Keywords: Keratoconjunctivitis, microsporidia, non-resolving, persistence, recurrent, subepithelial infiltrates, superficial punctate keratitis, tacrolimus
Microsporidial infection of cornea manifests predominantly in two forms, more common epithelial keratoconjunctivitis (MKC), and less common stromal keratitis (MSK).[1,2] MKC presents as multifocal superficial raised, coarse, punctate corneal lesion that resolves with nummular scarring resembling adenoviral keratoconjunctivitis.[3] It occurs in both immunocompetent and immunocompromised individuals. It is commonly unilateral, seen mostly in middle-aged males, with or without predisposing factors or seasonal variation.[1] It is confirmed by detection of round to oval spores by routinely used stains such as 10% potassium hydroxide, 0.1% calcofluor white (KOH+CFW), Gram's stain, Kinyoun's, and Giemsa stain under light microscopy.[4] Various antibacterials, antifungals, and anti-parasitic drugs have been used previously with inconsistent results.[1,2] It is believed to be self-limiting among healthy individuals, usually resolves in less than 3 weeks and rarely leads to visually significant scarring or recurrence.[5,6,7] MSK, on the other hand, is long standing, presents with ill defined, often microbiologically negative lesion, and is less amenable to medical therapy.[8]
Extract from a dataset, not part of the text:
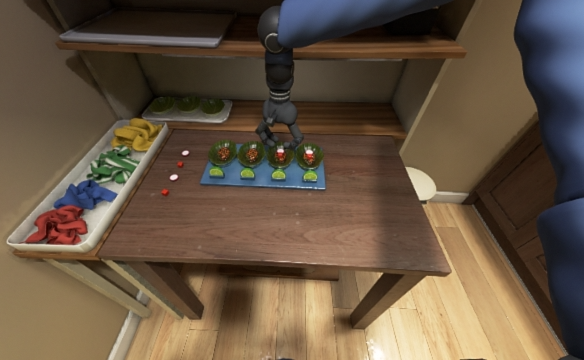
But all cases of MKC do not necessarily follow this natural history and can present as persistent conjunctivitis, punctate or nummular keratitis, uveitis, or recurrence.[3,9,10,11] This communication describes 16 such patients where the disease course was either prolonged or the disease recurred.
Methods
Electronic medical records of all clinically diagnosed and microbiologically proven cases of MKC over 5 years (January 2015–December 2019) were retrieved after obtaining approval of the Institutional Review Board. The search terms were ‘microsporidia’, ‘keratitis’, ‘conjunctivitis’, and ‘Microsporidial keratoconjunctivitis’. Detection of microsporidial spores in KOH+CFW and/or Gram stain was considered to be confirmatory of diagnosis in all cases. MKCs usually resolves in 3 weeks of time[7]; hence, we decided twice of this period, that is, 6 weeks, for the patient search. Demographic profile, clinical features pertinent to persistence of disease, treatment, and visual acuity of all patients were collected and analyzed. Individuals with any other ocular morbidities attributed to vision impairment were excluded. Our data also included the past treatment data of the people referred to us.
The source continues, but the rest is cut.